Our Rootical night looks to films that explore the human connection to the ancestors and how that shapes our current worldview and experiences. With Spirit Emulsion that follows an Indigenous woman’s connection to the spirit world as she activates a Taíno legacy and the beautifully animated Kunu (The Curse) that takes us on a one man journey through the inner monologue and reflection of director Onias Lanveld. Bakosó: Afrobeats of Cuba ends our night as the film follows DJ Jigüe to Cuba where he discovers that there is musical proof that the exchange between Cuba and Africa did not end with the Transatlantic slave trade.
What’s Playing:
Spirit Emulsion
Directed by Siku Allooloo
A woman’s connection to her mother in the spirit world reactivates Taíno culture and presence, revealing a realm unseen.

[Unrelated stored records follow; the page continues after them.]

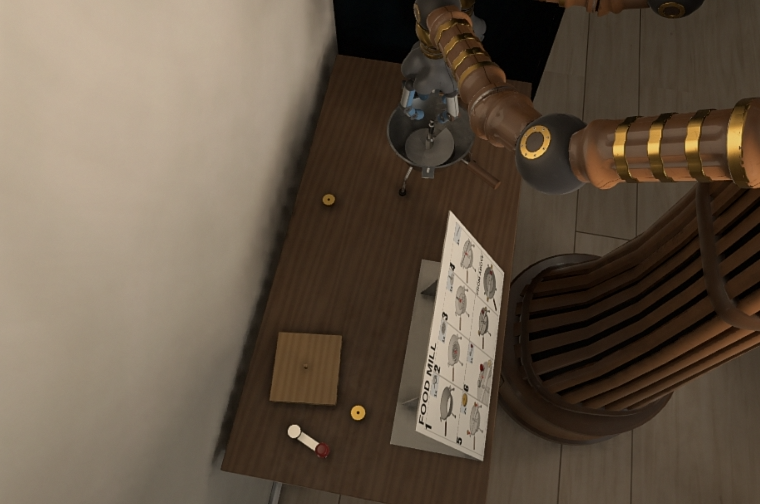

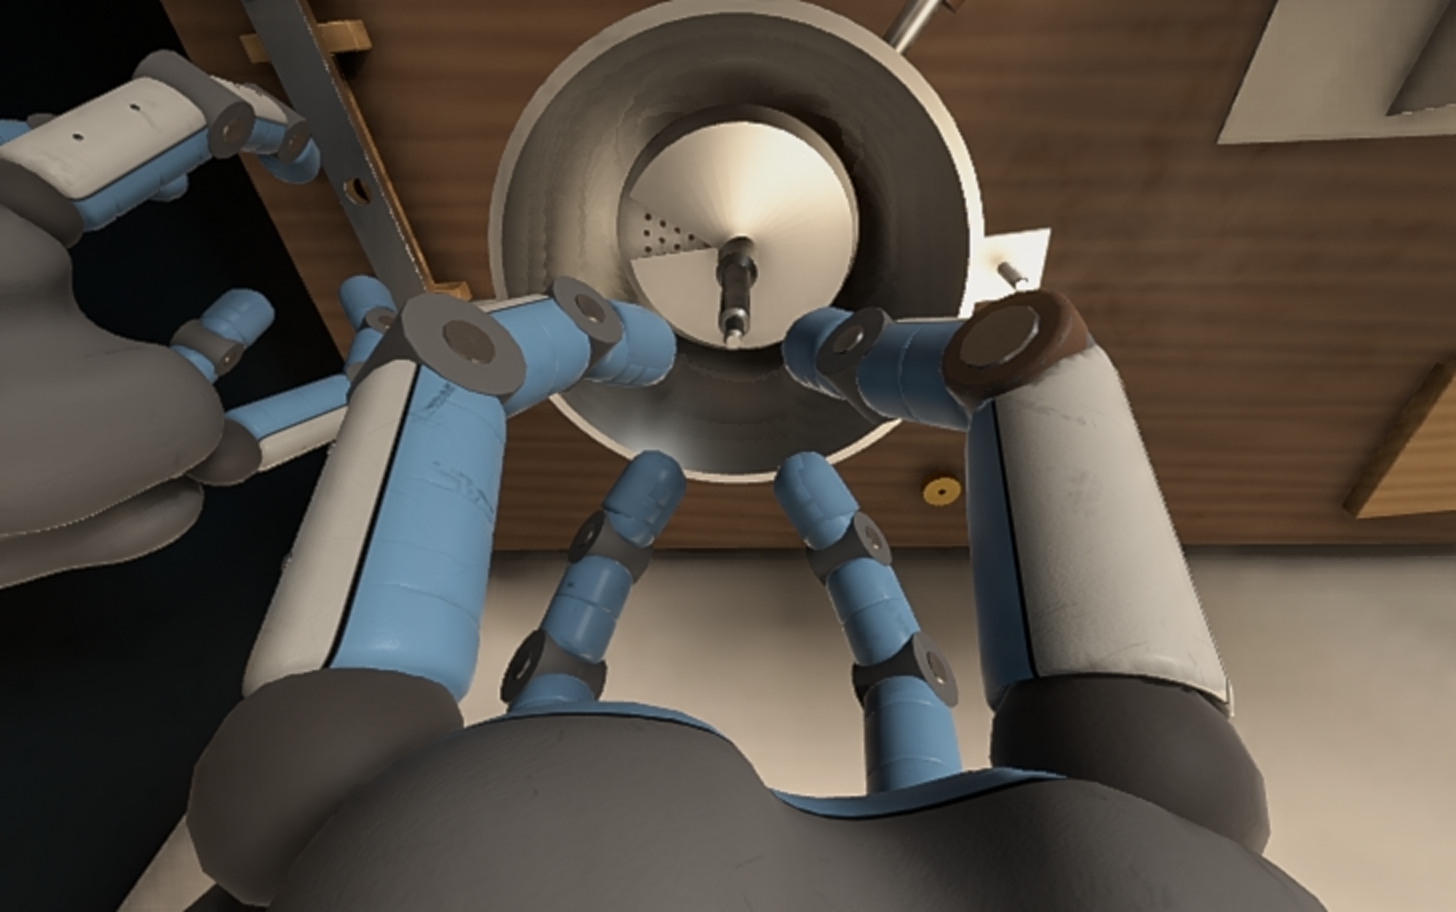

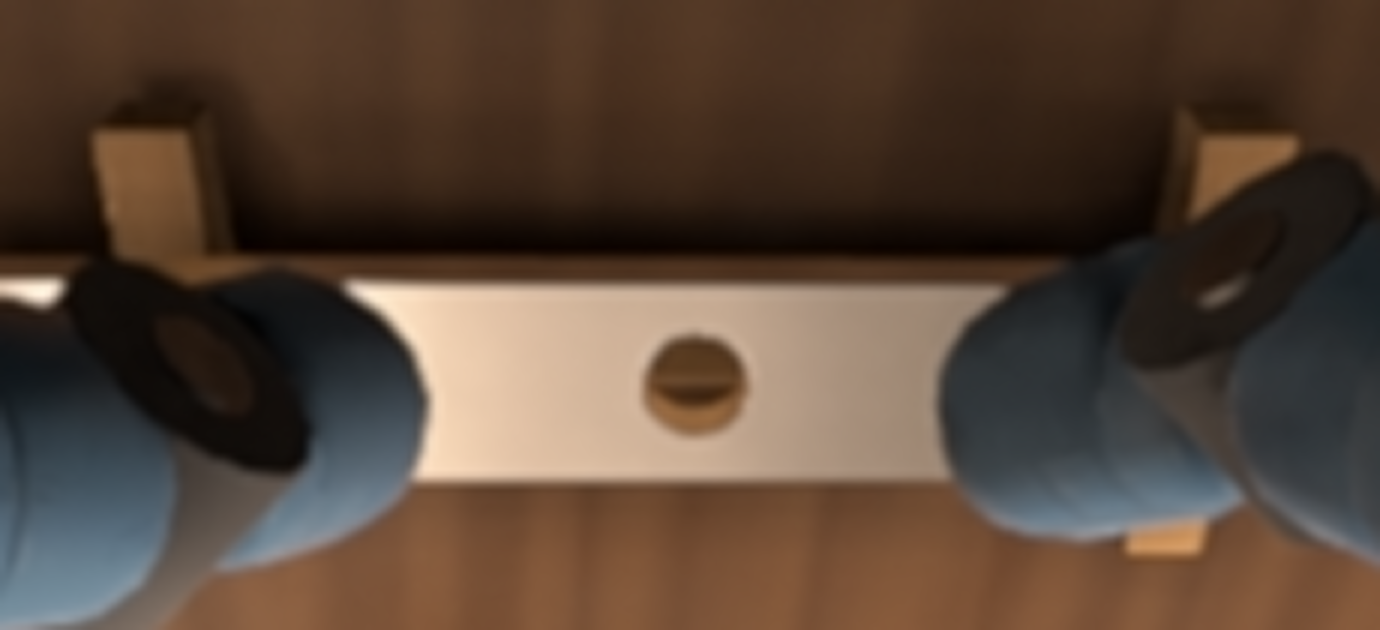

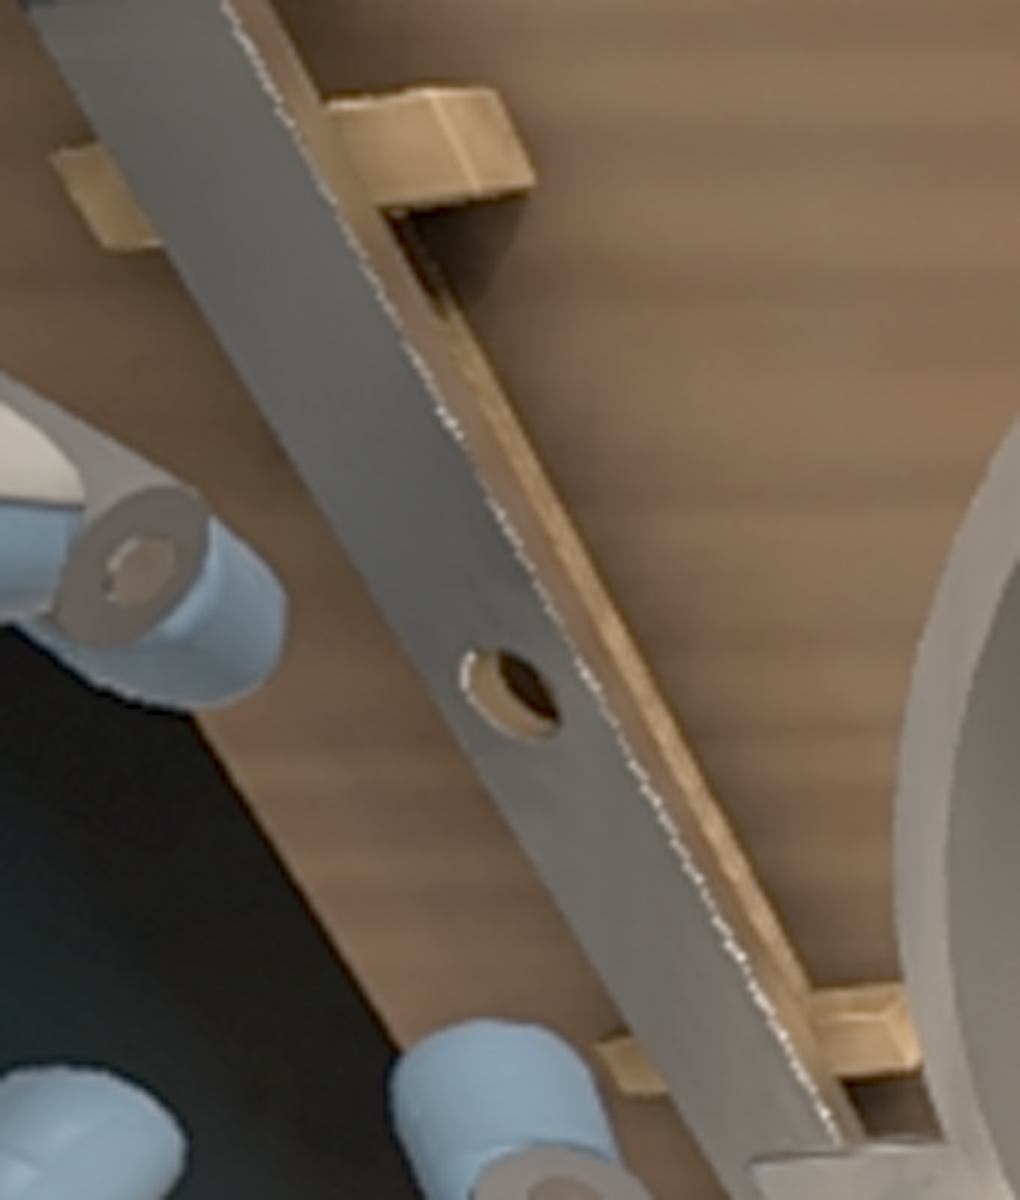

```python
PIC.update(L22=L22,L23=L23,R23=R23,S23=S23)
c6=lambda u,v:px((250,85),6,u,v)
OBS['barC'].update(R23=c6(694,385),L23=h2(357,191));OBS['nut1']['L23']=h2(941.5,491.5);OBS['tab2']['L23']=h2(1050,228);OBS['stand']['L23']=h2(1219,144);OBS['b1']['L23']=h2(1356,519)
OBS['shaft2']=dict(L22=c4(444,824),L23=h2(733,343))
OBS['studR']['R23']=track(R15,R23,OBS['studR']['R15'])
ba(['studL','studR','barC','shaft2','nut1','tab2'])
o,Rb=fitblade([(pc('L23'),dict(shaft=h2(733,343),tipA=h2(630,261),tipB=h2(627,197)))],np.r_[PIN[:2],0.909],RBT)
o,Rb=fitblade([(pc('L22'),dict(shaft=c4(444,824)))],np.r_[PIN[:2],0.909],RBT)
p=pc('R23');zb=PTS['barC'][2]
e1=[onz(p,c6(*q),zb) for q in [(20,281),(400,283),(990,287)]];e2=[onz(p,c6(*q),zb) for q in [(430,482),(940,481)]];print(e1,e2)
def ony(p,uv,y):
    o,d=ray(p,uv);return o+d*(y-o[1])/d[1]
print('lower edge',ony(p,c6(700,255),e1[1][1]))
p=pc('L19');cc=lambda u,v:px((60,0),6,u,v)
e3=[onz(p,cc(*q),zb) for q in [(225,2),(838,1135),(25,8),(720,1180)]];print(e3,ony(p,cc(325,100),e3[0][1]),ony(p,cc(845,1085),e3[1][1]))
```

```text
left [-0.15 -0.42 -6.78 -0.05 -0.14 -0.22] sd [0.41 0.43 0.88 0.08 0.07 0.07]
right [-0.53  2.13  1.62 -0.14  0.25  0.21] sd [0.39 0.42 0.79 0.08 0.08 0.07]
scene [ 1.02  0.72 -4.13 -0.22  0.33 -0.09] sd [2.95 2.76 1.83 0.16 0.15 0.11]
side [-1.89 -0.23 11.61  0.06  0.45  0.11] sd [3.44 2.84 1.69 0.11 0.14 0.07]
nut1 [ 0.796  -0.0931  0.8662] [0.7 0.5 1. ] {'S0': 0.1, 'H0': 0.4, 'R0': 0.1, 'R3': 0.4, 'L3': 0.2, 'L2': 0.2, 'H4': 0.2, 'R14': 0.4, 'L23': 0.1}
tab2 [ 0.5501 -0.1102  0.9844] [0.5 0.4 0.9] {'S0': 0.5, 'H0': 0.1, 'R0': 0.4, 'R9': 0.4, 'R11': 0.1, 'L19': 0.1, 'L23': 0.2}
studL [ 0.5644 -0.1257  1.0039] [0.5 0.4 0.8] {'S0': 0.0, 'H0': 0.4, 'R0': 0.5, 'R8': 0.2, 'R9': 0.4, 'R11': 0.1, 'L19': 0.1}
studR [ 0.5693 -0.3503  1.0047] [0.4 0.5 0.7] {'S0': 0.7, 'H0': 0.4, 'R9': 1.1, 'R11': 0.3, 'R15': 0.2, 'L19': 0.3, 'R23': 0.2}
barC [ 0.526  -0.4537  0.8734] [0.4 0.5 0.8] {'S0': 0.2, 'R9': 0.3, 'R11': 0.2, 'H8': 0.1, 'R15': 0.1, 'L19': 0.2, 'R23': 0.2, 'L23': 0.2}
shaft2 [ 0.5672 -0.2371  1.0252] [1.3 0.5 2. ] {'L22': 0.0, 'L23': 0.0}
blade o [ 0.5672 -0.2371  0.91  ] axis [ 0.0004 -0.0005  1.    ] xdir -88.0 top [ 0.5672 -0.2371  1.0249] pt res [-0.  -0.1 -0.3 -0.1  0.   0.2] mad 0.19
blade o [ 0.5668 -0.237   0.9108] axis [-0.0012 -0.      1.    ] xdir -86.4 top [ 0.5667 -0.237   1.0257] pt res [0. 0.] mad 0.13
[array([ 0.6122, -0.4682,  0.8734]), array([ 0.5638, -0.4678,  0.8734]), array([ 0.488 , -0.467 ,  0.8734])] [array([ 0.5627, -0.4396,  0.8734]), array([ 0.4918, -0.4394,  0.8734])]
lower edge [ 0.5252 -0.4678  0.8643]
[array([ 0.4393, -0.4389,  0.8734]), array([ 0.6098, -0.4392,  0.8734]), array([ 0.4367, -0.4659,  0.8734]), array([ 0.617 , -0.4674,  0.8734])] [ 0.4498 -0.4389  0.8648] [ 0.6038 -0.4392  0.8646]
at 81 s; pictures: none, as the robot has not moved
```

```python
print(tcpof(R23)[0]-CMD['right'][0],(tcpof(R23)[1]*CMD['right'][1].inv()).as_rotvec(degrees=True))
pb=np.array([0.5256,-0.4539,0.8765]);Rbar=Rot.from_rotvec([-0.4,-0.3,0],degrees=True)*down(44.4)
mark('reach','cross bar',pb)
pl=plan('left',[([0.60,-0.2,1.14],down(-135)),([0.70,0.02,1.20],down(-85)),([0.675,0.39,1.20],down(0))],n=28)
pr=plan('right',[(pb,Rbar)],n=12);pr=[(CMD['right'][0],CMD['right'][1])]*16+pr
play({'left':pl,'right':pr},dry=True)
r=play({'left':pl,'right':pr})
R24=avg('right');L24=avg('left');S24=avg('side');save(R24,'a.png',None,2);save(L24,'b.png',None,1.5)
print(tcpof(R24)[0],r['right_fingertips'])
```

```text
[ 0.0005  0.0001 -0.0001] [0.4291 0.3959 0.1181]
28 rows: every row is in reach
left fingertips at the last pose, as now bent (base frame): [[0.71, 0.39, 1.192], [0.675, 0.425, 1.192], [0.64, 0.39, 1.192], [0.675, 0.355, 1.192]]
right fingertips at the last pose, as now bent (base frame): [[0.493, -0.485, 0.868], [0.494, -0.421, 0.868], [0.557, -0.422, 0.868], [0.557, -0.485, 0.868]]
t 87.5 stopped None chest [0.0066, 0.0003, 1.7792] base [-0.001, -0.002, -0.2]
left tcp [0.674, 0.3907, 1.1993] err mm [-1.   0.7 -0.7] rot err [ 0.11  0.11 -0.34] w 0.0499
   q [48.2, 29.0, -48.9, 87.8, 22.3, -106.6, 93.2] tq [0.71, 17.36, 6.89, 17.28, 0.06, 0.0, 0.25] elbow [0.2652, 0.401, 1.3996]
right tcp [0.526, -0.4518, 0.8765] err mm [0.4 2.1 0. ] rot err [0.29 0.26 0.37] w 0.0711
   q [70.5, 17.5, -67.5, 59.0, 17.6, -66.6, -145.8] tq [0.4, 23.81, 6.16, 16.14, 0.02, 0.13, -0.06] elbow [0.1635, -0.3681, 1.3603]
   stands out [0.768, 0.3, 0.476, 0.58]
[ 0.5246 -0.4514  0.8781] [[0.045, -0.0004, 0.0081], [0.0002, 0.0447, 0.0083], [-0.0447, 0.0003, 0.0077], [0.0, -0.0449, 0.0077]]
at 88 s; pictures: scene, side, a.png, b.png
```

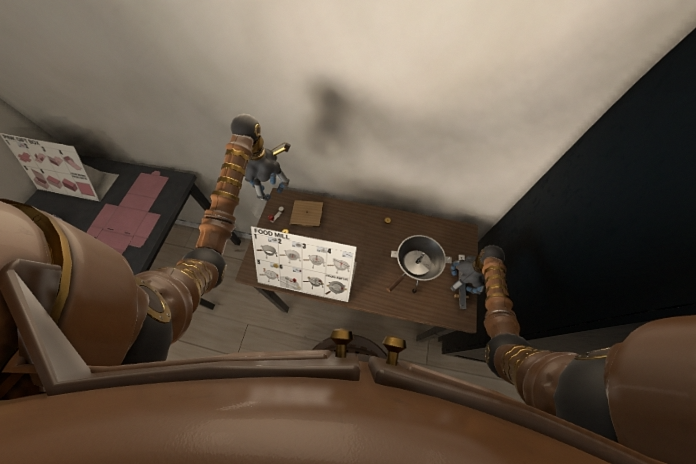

Meanwhile, amidst a backdrop of flowers everywhere, an ancestral act of sovereignty extends into the future. Filmed on Super 8 and developed by hand with plant medicines and botanicals, Spirit Emulsion evokes a language for Taíno filmmaking in relationship to the earth and cosmos, breathing an ancestral connection into new form.
Kunu (The Curse)
Directed by Onias Landveld
Kunu means curse. In the Marroon tradition of Surinam, people believe, that you can suffer from curses because of actions of your ancestors. Those curses come in different shapes and forms. Poverty, difficult family relationships, internal and mental struggle etc. Eight poetic texts and poems, written and voiced by Onias Landveld, Spoken word artist, playwright and former Poet Laureate of the city of Tilburg, formed the guideline for six POC composers and animators, to shape a special story of human struggle and growth. A struggle because of the consequences of trans- and intergenerational transmission, the modern day effects of historic slavery, family relationships, the escape of sectarian religion, and the search for identity.
Bakosó: AfroBeats of Cuba
Directed by Eli Jacobs-Fantauzzi
What does “Está Rico” by Marc Anthony, Will Smith & Bad Bunny have in common with “Made For Now” by Janet Jackson x Daddy Yankee? They both high-jacked AfroBeats and did not give the genre’s origin props. Bakosó is a film that does the opposite, following DJ Jigüe to his hometown of Santiago de Cuba to find inspiration from the new sounds. He finds Afrobeats has helped create a new genre called Bakosó, which itself is beautiful proof that the exchange between Cuba and Africa did not end with the Transatlantic slave trade.